Clinical Update
Tafenoquine Approved for Malaria Prophylaxis and Treatment
The US Food and Drug Administration (FDA) has approved the drug tafenoquine for 2 indications:
- Prophylaxis of malaria (Arakoda)
- Radical cure1 of Plasmodium vivax malaria (Krintafel)
Tafenoquine is an 8-aminoquinoline antimalarial drug related to primaquine. As with primaquine, tafenoquine can cause severe hemolytic anemia in people with G6PD deficiency. Those with partial deficiency that may be missed by qualitative testing may also be at risk for hemolysis. Therefore, physicians must perform quantitative G6PD testing before prescribing tafenoquine.
Tafenoquine use in individuals with G6PD deficiency or unknown G6PD status is contraindicated.
The long terminal half-life of tafenoquine (approximately 16 days) offers potential advantages of less frequent dosing for prophylaxis and a single-dose course for treatment.
Prophylaxis of Malaria
FDA approved the use of Arakoda (100 mg tafenoquine per tablet) for prophylaxis of malaria in patients ≥18 years of age. It can be used as prophylaxis against all Plasmodium spp. and in any malarious areas. Arakoda is manufactured by 60 Degrees Pharmaceuticals, Washington, DC.
Recommended dosing of Arakoda:
- 200 mg (2 tablets) daily for 3 days before travel
- 200 mg (2 tablets) once weekly during travel (starting 1 week after the last pretravel dose)
- 200 mg (2 tablets) once after travel (starting 1 week after the last travel dose)
Arakoda should not be used in:
- People with G6PD deficiency or unknown G6PD status.
- Pregnant women.
- Women breastfeeding an infant with G6PD deficiency or unknown G6PD status.
- People with a history of psychotic disorder or current psychotic symptoms (hallucinations, delusions, or grossly disorganized behavior).
- People with known hypersensitivity to tafenoquine, other 8-aminoquinolines, or any component of Arakoda.
In clinical trials, the most common adverse events were headache, back pain, dizziness, nausea, and diarrhea. See the full prescribing information for additional details.
Radical Cure of P. vivax Malaria
FDA approved the use of Krintafel (150 mg tafenoquine per tablet) for radical cure of P. vivax in patients ≥16 years. If used, Krintafel should only be used in patients who are receiving chloroquine against acute P. vivax infection; it cannot be used with other antimalarials. Krintafel is manufactured by GlaxoSmithKline, Research Triangle Park, NC.

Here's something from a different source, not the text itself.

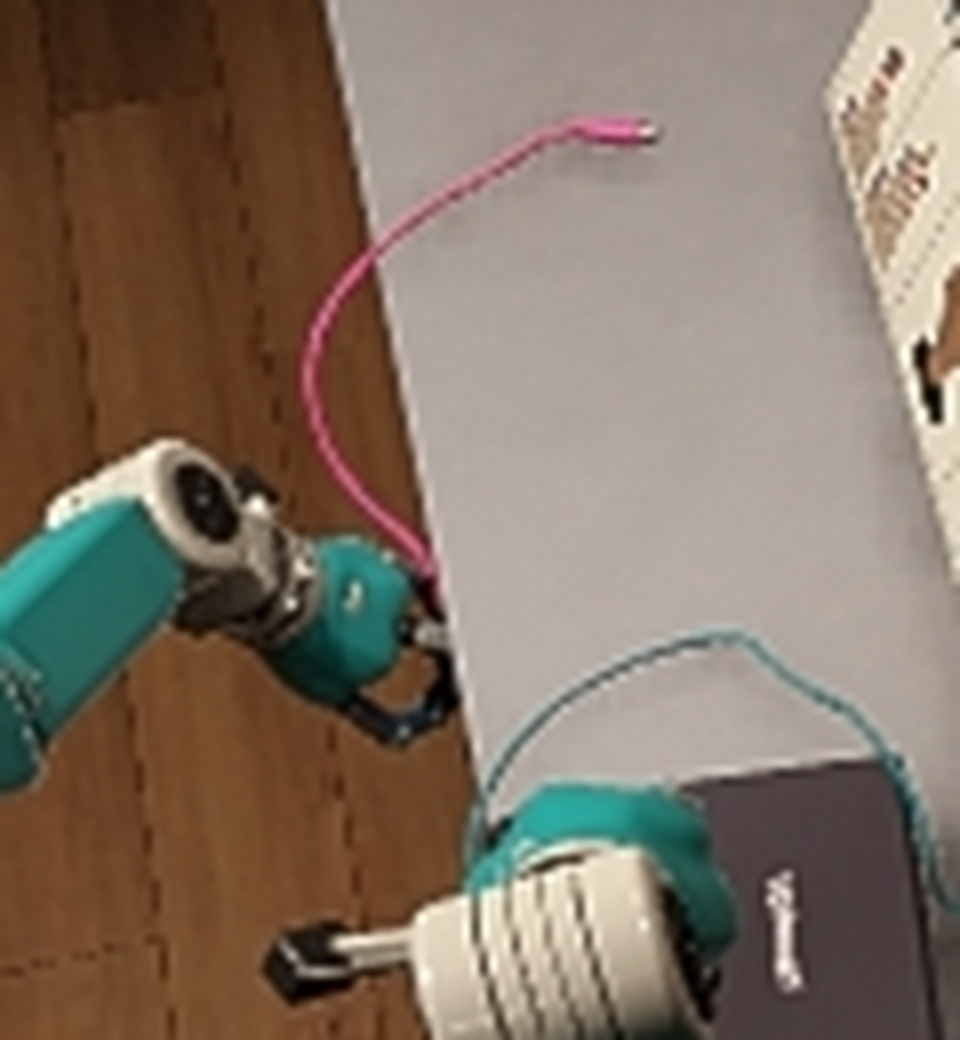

Recommended dosing of Krintafel:
- 300 mg (2 tablets), single dose, ideally overlapping with therapy for acute P. vivax infection.

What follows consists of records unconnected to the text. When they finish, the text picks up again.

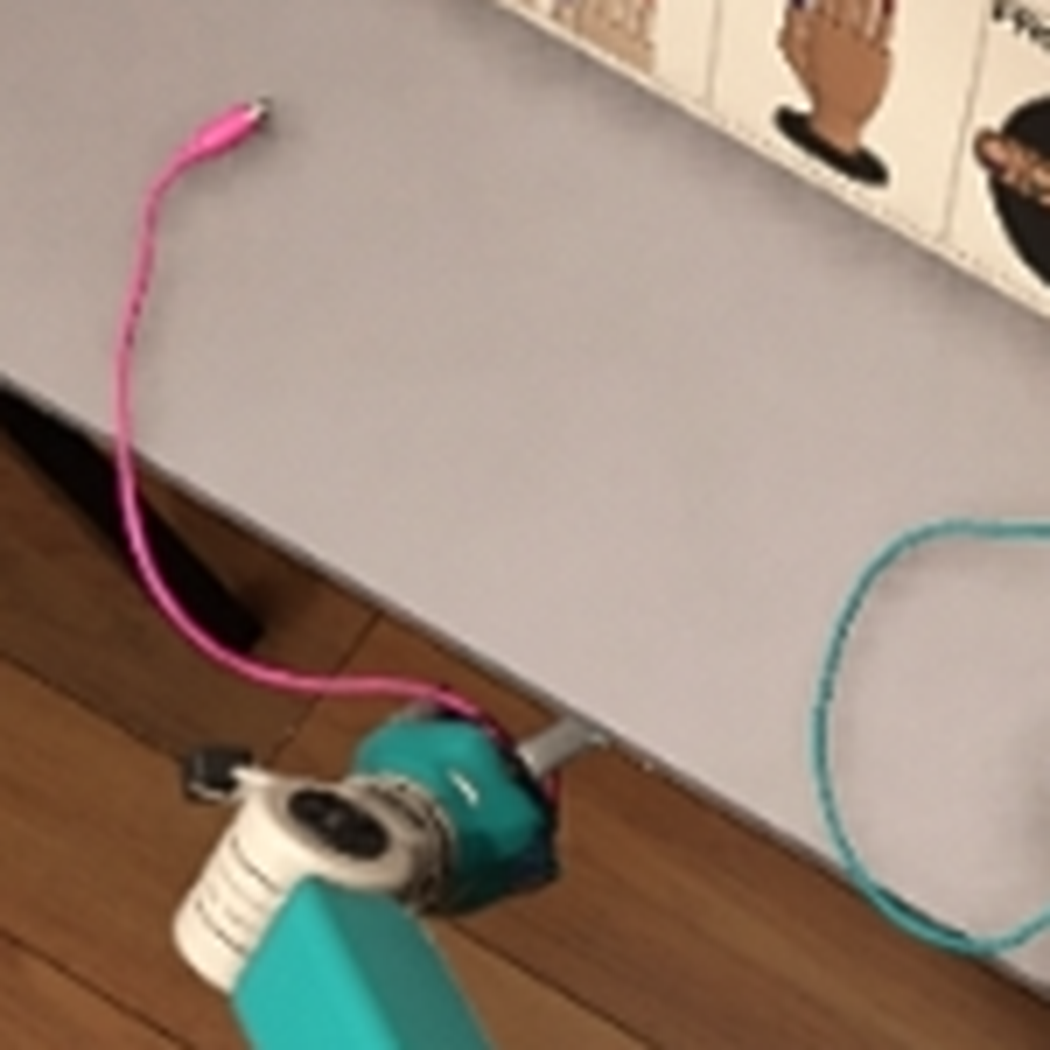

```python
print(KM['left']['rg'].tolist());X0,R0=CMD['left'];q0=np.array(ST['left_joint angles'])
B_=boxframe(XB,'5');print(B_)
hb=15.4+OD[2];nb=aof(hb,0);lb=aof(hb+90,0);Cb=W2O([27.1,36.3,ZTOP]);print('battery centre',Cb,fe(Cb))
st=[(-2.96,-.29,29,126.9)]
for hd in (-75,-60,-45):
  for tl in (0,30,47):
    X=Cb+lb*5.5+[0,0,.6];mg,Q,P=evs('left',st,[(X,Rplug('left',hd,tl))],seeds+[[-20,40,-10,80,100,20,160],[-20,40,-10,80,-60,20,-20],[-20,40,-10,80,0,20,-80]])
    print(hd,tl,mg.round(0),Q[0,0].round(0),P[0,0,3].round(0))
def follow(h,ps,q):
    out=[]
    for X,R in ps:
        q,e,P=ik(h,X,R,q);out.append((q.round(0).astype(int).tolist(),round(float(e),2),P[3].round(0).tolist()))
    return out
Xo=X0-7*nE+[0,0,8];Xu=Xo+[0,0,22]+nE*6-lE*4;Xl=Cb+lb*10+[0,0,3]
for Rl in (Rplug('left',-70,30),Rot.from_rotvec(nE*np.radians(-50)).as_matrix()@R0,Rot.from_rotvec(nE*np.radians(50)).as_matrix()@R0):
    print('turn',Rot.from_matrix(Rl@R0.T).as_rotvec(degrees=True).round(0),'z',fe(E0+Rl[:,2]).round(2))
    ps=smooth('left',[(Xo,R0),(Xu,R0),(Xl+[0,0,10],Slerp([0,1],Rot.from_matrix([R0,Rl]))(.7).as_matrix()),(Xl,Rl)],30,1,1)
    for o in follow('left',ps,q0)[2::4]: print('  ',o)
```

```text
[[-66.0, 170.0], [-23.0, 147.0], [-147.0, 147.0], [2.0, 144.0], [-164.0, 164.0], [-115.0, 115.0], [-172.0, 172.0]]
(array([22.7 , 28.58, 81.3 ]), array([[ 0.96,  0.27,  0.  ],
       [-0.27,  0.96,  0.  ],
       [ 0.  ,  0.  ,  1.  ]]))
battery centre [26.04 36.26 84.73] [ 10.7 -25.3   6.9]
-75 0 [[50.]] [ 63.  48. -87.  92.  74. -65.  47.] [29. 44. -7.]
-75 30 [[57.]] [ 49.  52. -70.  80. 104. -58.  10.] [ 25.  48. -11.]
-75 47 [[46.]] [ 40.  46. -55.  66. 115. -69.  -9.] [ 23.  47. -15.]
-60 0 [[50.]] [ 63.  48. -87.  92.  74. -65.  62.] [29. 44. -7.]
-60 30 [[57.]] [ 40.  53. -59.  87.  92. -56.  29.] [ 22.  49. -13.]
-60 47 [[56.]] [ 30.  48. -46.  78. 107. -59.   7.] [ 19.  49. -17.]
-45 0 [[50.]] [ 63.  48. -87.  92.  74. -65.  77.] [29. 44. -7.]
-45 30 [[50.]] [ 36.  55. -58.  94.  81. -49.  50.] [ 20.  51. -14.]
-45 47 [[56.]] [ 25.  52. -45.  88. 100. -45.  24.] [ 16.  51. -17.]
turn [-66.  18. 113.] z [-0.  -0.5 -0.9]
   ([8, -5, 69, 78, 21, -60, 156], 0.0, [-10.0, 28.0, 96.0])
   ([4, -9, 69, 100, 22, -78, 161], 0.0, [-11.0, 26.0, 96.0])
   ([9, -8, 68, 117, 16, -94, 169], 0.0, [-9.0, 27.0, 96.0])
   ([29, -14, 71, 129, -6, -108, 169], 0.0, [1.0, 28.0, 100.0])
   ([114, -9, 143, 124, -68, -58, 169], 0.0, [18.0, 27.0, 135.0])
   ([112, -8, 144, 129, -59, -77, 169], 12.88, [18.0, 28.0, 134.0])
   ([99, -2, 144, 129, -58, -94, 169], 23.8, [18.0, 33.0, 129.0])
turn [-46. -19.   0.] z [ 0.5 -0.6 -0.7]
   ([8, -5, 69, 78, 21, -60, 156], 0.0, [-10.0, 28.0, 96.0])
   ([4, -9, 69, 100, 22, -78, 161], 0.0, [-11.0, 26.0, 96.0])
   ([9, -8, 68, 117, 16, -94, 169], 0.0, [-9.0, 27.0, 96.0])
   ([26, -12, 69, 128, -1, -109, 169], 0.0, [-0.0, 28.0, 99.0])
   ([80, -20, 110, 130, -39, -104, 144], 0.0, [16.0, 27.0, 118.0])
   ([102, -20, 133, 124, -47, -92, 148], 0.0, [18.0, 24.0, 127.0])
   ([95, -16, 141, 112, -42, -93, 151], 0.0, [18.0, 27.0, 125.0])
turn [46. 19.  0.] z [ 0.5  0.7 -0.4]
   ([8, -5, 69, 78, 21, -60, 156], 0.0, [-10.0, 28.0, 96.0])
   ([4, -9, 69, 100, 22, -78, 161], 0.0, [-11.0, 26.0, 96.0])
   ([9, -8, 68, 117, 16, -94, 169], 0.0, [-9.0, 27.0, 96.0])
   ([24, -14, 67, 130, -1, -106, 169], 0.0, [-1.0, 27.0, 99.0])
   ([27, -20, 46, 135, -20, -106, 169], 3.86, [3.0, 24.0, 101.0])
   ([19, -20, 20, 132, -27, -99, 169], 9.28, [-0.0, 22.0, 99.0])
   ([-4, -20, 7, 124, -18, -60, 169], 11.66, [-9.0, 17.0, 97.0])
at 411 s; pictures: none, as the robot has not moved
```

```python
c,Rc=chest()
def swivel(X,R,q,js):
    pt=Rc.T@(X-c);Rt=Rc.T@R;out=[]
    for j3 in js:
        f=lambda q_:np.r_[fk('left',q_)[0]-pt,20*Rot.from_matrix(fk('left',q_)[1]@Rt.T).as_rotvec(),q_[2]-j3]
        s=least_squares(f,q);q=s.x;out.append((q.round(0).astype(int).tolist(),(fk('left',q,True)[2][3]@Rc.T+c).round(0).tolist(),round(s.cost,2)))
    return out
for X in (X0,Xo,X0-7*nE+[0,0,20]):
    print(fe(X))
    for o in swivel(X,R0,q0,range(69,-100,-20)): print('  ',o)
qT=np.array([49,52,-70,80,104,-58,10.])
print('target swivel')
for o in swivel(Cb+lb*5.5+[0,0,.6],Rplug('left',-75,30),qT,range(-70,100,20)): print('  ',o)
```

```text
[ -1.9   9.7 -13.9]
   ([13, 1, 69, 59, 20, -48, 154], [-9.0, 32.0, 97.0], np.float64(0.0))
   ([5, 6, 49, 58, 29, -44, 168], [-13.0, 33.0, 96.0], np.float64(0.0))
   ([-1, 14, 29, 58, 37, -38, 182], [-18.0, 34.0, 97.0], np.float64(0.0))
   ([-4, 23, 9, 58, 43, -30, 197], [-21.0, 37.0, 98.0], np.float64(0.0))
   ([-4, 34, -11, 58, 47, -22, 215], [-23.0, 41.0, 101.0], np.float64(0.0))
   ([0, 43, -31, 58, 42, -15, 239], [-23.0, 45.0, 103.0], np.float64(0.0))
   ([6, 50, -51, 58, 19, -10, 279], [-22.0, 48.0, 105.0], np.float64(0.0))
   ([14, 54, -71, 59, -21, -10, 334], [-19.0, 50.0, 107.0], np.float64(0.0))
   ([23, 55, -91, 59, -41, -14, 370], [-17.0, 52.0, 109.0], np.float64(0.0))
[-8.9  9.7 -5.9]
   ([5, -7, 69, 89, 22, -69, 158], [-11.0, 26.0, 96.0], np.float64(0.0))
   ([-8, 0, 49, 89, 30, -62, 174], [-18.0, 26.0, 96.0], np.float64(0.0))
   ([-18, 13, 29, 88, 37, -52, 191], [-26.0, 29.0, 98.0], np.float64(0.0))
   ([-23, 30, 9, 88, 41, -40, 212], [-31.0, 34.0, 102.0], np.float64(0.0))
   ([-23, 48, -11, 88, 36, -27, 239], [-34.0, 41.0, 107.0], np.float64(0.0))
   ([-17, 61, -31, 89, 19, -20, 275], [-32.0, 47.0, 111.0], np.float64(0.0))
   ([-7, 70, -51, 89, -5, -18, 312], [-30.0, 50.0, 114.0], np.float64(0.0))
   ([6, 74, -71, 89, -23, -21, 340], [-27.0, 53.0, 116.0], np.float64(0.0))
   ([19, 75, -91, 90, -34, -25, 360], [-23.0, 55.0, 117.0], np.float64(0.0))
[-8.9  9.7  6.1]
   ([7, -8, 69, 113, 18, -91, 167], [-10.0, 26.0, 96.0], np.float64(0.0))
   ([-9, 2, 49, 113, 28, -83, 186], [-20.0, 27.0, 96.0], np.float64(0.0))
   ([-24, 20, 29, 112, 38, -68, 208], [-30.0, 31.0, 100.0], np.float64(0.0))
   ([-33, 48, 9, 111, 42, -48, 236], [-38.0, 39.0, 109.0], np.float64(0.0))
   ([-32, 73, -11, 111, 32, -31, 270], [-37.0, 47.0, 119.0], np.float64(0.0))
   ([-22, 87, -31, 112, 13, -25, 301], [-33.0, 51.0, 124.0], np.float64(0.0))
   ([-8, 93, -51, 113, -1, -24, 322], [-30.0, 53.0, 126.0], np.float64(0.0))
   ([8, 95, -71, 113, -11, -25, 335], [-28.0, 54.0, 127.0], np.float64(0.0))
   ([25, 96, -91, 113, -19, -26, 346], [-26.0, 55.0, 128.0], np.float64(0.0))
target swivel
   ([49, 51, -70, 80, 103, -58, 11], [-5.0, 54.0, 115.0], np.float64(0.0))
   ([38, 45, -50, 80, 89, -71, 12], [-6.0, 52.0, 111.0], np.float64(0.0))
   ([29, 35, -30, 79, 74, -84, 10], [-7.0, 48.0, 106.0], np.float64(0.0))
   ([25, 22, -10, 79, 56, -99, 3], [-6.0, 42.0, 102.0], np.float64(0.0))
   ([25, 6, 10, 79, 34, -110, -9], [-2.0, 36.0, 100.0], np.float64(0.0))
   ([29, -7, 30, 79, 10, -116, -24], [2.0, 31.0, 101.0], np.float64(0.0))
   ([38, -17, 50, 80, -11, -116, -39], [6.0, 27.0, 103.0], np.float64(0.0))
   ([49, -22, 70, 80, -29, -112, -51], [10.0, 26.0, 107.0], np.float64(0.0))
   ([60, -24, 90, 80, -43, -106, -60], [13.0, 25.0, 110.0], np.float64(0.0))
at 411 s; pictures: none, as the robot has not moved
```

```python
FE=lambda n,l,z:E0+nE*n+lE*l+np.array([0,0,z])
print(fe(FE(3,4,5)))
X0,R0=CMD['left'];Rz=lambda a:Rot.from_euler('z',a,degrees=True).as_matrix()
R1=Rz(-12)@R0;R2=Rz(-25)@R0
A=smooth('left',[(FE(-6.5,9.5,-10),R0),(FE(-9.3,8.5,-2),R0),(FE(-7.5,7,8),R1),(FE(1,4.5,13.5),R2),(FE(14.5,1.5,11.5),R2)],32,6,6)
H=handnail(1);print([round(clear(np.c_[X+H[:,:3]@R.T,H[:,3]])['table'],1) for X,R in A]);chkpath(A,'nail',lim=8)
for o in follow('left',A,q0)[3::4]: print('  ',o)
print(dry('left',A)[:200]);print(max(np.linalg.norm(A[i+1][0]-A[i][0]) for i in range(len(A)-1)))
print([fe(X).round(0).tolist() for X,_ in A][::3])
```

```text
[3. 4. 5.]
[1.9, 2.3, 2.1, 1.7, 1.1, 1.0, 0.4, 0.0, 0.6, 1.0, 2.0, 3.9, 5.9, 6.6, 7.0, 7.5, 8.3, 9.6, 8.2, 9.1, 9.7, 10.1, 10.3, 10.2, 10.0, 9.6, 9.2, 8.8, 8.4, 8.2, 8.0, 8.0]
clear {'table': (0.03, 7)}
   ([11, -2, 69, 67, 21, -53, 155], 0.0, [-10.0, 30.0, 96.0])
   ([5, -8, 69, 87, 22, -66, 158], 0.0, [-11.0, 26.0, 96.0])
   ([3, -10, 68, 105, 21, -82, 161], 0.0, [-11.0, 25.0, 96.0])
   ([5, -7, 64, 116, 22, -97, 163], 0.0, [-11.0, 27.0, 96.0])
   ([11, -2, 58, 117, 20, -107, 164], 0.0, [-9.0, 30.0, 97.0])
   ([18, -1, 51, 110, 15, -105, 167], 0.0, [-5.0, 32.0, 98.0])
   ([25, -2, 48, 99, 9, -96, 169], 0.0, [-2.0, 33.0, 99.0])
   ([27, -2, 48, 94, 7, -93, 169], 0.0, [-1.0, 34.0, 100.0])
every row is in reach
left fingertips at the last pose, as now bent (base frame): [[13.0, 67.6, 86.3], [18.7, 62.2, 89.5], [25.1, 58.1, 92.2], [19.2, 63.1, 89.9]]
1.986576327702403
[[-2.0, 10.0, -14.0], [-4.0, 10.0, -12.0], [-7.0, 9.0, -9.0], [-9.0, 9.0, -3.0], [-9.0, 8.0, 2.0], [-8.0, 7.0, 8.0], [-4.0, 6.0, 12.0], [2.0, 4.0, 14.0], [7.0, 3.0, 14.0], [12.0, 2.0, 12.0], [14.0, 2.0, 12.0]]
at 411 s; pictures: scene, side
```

Krintafel should not be used in:
- People with G6PD deficiency or unknown G6PD status.
- Pregnant women.
- Women breastfeeding an infant with G6PD deficiency or unknown G6PD status.
- People with known hypersensitivity to tafenoquine, other 8-aminoquinolines, or any component of Krintafel.

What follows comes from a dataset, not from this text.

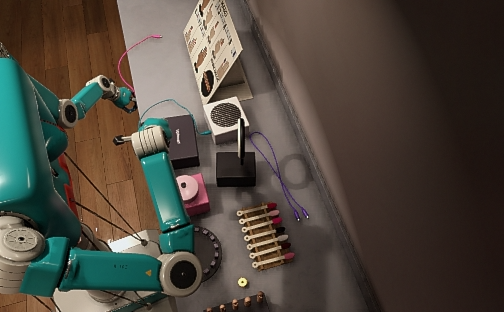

In clinical trials, the most common adverse events in patients receiving Krintafel plus chloroquine were dizziness, nausea, vomiting, decreased hemoglobin, and headache. Those with a history of psychiatric illness may be at higher risk for psychiatric adverse events.
See the full prescribing information for additional details.
Additional Information
- Tafenoquine Receives Regulatory Approval in USA for Prophylaxis of Malaria and Radical Cure of Plasmodium vivax
- CDC malaria website
- Malaria (in the CDC Yellow Book)
1Also referred to as antirelapse therapy, radical cure eliminates dormant P. vivax and P. ovale liver-stage parasites (hypnozoites).